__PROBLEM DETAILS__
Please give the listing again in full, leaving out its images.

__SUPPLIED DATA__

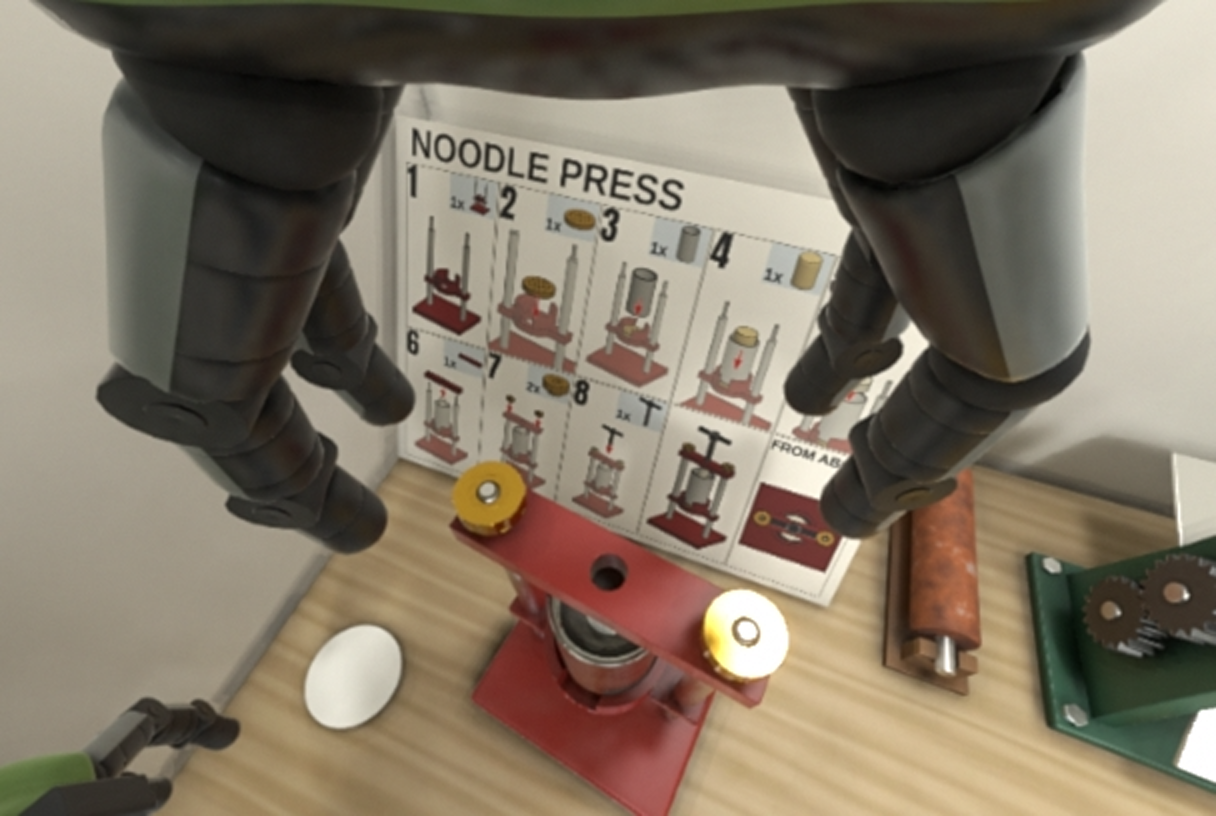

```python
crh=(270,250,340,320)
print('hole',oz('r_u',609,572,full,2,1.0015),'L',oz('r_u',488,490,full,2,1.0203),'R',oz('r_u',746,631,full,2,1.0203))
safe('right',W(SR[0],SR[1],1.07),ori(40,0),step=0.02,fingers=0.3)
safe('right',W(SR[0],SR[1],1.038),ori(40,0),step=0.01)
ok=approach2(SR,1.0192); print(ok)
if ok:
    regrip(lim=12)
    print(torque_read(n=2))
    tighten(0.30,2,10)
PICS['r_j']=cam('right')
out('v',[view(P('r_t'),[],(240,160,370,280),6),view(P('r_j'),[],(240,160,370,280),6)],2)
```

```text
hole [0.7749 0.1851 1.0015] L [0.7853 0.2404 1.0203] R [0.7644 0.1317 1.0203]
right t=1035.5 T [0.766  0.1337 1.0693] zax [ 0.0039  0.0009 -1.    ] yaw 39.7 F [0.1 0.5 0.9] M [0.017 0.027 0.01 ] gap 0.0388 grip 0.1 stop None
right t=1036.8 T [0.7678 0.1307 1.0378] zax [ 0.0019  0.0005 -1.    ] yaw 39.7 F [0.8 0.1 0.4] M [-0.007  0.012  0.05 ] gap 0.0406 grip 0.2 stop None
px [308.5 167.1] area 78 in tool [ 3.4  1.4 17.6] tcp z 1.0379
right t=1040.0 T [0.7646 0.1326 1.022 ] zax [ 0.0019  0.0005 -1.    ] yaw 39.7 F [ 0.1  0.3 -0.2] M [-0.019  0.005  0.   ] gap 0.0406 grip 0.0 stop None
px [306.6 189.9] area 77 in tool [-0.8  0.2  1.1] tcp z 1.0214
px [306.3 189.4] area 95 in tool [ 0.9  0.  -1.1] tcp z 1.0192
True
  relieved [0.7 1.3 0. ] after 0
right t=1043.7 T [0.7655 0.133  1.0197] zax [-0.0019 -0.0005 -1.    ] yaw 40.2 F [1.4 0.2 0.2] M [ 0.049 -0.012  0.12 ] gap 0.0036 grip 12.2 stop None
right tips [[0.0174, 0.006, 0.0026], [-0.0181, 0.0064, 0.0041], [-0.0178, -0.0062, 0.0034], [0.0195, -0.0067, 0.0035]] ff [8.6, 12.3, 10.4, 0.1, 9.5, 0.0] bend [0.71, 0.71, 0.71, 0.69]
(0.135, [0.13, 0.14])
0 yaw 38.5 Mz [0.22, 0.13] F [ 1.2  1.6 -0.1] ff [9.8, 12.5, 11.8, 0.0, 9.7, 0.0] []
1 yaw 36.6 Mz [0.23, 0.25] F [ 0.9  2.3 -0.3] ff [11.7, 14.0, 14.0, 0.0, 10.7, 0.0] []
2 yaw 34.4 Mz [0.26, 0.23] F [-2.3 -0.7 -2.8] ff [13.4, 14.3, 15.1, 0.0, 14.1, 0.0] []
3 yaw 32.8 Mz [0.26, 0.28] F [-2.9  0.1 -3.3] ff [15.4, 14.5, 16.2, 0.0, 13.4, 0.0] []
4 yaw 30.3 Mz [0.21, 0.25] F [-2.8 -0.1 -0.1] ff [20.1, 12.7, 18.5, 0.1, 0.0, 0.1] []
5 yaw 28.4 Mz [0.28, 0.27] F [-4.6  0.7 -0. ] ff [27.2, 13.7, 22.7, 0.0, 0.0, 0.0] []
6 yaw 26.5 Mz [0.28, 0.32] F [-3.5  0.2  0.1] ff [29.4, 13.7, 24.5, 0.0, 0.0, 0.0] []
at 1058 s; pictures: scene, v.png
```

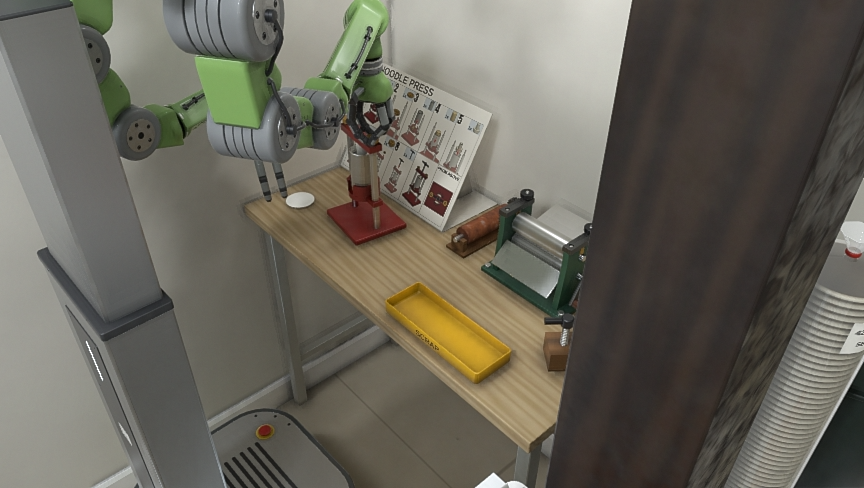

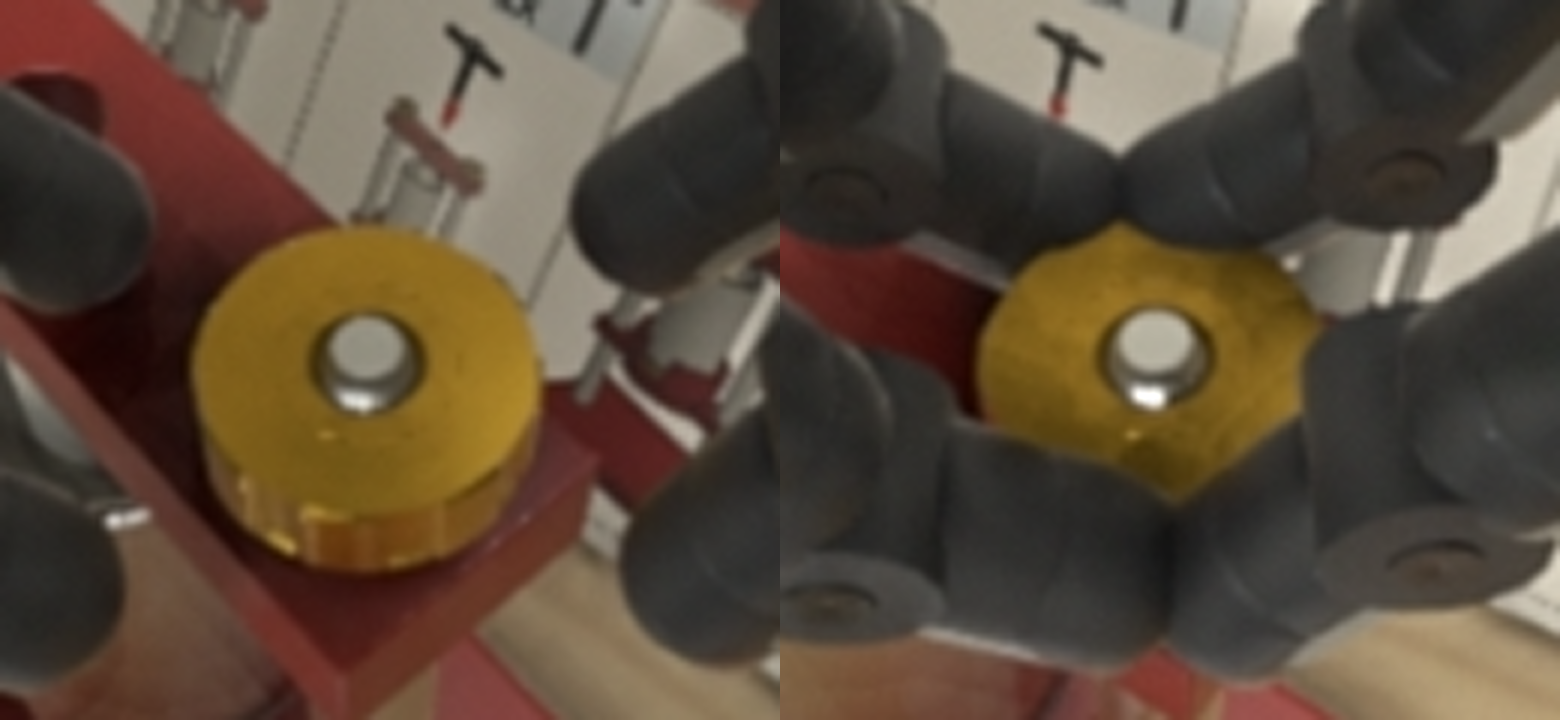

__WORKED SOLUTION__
```python
crh=(270,250,340,320)
print('hole',oz('r_u',609,572,full,2,1.0015),'L',oz('r_u',488,490,full,2,1.0203),'R',oz('r_u',746,631,full,2,1.0203))
safe('right',W(SR[0],SR[1],1.07),ori(40,0),step=0.02,fingers=0.3)
safe('right',W(SR[0],SR[1],1.038),ori(40,0),step=0.01)
ok=approach2(SR,1.0192); print(ok)
if ok:
    regrip(lim=12)
    print(torque_read(n=2))
    tighten(0.30,2,10)
PICS['r_j']=cam('right')
out('v',[view(P('r_t'),[],(240,160,370,280),6),view(P('r_j'),[],(240,160,370,280),6)],2)
```

```text
hole [0.7749 0.1851 1.0015] L [0.7853 0.2404 1.0203] R [0.7644 0.1317 1.0203]
right t=1035.5 T [0.766  0.1337 1.0693] zax [ 0.0039  0.0009 -1.    ] yaw 39.7 F [0.1 0.5 0.9] M [0.017 0.027 0.01 ] gap 0.0388 grip 0.1 stop None
right t=1036.8 T [0.7678 0.1307 1.0378] zax [ 0.0019  0.0005 -1.    ] yaw 39.7 F [0.8 0.1 0.4] M [-0.007  0.012  0.05 ] gap 0.0406 grip 0.2 stop None
px [308.5 167.1] area 78 in tool [ 3.4  1.4 17.6] tcp z 1.0379
right t=1040.0 T [0.7646 0.1326 1.022 ] zax [ 0.0019  0.0005 -1.    ] yaw 39.7 F [ 0.1  0.3 -0.2] M [-0.019  0.005  0.   ] gap 0.0406 grip 0.0 stop None
px [306.6 189.9] area 77 in tool [-0.8  0.2  1.1] tcp z 1.0214
px [306.3 189.4] area 95 in tool [ 0.9  0.  -1.1] tcp z 1.0192
True
  relieved [0.7 1.3 0. ] after 0
right t=1043.7 T [0.7655 0.133  1.0197] zax [-0.0019 -0.0005 -1.    ] yaw 40.2 F [1.4 0.2 0.2] M [ 0.049 -0.012  0.12 ] gap 0.0036 grip 12.2 stop None
right tips [[0.0174, 0.006, 0.0026], [-0.0181, 0.0064, 0.0041], [-0.0178, -0.0062, 0.0034], [0.0195, -0.0067, 0.0035]] ff [8.6, 12.3, 10.4, 0.1, 9.5, 0.0] bend [0.71, 0.71, 0.71, 0.69]
(0.135, [0.13, 0.14])
0 yaw 38.5 Mz [0.22, 0.13] F [ 1.2  1.6 -0.1] ff [9.8, 12.5, 11.8, 0.0, 9.7, 0.0] []
1 yaw 36.6 Mz [0.23, 0.25] F [ 0.9  2.3 -0.3] ff [11.7, 14.0, 14.0, 0.0, 10.7, 0.0] []
2 yaw 34.4 Mz [0.26, 0.23] F [-2.3 -0.7 -2.8] ff [13.4, 14.3, 15.1, 0.0, 14.1, 0.0] []
3 yaw 32.8 Mz [0.26, 0.28] F [-2.9  0.1 -3.3] ff [15.4, 14.5, 16.2, 0.0, 13.4, 0.0] []
4 yaw 30.3 Mz [0.21, 0.25] F [-2.8 -0.1 -0.1] ff [20.1, 12.7, 18.5, 0.1, 0.0, 0.1] []
5 yaw 28.4 Mz [0.28, 0.27] F [-4.6  0.7 -0. ] ff [27.2, 13.7, 22.7, 0.0, 0.0, 0.0] []
6 yaw 26.5 Mz [0.28, 0.32] F [-3.5  0.2  0.1] ff [29.4, 13.7, 24.5, 0.0, 0.0, 0.0] []
at 1058 s; pictures: scene, v.png
```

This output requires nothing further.